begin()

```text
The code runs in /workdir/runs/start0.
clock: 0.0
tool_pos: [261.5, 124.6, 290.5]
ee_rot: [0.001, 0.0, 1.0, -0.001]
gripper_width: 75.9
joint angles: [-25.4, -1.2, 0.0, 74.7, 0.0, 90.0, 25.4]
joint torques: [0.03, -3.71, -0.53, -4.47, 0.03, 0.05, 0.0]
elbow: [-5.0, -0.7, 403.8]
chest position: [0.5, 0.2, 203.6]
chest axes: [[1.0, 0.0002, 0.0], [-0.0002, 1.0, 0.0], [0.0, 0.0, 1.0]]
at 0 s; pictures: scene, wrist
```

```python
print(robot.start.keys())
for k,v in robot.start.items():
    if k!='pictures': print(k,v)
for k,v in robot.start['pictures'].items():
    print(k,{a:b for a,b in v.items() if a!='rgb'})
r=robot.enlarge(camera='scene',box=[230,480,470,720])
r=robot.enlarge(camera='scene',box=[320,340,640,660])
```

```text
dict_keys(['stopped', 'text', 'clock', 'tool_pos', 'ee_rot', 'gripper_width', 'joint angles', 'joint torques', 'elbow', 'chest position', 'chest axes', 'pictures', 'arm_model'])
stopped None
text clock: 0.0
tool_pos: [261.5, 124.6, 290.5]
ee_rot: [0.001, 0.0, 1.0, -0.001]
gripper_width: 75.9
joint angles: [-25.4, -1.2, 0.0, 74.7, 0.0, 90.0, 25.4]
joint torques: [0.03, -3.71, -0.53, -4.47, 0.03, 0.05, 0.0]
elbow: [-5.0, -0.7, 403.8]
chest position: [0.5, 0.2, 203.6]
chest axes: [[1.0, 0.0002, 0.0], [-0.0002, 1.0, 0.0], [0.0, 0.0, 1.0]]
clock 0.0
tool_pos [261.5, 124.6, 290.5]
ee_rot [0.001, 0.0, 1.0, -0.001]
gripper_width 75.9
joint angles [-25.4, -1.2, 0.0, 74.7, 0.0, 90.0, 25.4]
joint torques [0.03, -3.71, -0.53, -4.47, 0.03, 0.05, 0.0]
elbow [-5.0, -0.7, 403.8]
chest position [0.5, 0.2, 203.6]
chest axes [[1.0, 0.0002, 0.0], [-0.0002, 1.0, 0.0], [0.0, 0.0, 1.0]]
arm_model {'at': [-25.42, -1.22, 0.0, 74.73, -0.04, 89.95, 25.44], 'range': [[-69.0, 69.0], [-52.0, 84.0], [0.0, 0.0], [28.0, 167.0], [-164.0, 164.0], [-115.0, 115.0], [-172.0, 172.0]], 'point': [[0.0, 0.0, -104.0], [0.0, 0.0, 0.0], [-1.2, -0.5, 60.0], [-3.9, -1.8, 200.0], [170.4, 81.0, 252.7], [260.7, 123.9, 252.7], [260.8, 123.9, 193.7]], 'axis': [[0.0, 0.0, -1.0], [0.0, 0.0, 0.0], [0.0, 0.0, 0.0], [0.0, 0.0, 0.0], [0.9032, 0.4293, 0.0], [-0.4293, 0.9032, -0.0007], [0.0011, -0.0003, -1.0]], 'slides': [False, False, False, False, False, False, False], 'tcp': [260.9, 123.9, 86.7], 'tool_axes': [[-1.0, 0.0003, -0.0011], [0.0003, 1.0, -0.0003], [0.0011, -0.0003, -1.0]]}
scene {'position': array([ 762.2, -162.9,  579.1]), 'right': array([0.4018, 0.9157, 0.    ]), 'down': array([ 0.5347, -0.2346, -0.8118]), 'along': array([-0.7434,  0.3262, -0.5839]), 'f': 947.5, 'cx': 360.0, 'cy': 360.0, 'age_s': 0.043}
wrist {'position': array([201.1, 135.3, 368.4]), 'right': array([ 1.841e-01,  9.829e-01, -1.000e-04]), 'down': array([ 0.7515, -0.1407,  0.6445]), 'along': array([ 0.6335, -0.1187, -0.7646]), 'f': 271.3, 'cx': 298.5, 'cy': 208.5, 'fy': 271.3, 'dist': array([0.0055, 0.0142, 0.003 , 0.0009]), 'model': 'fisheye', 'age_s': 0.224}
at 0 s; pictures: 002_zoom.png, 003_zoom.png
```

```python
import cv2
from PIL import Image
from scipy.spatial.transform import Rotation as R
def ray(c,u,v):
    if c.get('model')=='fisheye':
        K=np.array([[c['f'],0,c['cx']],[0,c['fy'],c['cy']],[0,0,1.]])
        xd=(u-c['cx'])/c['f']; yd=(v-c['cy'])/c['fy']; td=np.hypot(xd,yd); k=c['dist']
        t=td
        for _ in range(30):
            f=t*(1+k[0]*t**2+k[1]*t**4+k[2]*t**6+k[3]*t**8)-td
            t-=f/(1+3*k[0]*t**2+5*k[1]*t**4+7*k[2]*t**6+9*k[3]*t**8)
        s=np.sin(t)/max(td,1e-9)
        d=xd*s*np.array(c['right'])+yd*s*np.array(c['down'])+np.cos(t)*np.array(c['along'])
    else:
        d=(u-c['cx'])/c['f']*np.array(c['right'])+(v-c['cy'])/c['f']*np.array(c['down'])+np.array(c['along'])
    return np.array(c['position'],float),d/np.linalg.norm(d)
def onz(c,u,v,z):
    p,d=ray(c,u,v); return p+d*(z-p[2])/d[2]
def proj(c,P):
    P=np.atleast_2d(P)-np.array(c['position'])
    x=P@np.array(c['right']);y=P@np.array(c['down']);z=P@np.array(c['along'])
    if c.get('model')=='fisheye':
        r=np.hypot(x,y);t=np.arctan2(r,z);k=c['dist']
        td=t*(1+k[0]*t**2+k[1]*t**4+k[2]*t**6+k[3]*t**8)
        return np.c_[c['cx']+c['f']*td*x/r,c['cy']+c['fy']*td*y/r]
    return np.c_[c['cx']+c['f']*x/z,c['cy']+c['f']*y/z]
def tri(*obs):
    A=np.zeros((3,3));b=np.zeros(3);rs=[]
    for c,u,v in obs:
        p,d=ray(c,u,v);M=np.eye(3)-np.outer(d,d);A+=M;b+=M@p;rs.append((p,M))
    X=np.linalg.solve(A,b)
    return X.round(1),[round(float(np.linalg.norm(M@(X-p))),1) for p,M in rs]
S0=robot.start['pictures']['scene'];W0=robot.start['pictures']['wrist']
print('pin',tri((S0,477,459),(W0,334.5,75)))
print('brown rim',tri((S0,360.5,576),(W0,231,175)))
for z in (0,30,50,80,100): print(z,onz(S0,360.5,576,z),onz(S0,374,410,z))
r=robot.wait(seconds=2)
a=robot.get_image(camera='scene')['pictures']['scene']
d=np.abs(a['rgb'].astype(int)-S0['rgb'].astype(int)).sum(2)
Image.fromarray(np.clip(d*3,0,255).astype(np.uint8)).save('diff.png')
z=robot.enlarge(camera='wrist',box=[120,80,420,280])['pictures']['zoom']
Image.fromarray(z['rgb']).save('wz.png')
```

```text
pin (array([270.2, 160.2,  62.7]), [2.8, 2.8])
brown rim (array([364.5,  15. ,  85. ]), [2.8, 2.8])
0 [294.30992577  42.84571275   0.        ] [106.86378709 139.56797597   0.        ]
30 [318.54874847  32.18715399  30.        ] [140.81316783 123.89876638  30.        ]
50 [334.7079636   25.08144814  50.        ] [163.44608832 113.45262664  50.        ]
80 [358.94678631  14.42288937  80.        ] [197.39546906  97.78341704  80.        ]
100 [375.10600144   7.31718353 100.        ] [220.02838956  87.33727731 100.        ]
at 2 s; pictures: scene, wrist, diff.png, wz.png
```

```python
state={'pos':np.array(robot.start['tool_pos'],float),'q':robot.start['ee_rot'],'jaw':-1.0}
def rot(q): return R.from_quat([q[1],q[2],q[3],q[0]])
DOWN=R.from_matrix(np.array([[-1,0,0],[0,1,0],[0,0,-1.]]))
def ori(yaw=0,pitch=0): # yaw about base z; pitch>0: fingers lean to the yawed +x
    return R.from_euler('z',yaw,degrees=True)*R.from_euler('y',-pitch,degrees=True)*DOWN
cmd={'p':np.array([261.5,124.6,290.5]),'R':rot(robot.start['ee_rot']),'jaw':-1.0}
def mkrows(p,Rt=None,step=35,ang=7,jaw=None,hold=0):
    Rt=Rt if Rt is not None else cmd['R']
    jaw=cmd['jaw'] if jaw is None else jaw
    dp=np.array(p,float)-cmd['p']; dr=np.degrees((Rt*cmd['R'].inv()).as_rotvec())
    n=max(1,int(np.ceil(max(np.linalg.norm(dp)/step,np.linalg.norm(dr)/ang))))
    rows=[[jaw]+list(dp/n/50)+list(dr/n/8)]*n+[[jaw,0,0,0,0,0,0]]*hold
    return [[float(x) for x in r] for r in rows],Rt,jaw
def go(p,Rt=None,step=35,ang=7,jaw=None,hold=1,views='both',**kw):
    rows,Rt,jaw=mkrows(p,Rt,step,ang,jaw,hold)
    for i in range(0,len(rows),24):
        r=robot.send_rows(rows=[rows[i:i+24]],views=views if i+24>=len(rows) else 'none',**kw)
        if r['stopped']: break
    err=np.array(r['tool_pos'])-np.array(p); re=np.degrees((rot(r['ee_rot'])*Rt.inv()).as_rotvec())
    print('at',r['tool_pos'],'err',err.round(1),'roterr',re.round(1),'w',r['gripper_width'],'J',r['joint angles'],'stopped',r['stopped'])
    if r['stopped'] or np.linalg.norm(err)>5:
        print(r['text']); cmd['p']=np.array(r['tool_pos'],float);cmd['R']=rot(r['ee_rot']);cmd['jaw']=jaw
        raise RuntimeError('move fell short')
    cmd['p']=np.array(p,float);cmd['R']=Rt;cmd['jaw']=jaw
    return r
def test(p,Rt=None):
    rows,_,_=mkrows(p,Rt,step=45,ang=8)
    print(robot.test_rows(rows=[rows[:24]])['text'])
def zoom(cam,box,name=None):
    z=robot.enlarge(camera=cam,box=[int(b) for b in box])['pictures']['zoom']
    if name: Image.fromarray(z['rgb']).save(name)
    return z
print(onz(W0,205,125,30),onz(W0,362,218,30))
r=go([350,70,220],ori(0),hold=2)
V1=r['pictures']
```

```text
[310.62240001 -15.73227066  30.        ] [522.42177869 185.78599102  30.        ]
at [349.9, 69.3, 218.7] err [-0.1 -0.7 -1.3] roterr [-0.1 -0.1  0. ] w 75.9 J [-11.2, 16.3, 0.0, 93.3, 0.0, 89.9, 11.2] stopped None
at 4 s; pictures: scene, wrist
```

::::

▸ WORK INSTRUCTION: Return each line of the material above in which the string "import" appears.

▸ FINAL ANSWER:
import cv2
from PIL import Image
from scipy.spatial.transform import Rotation as R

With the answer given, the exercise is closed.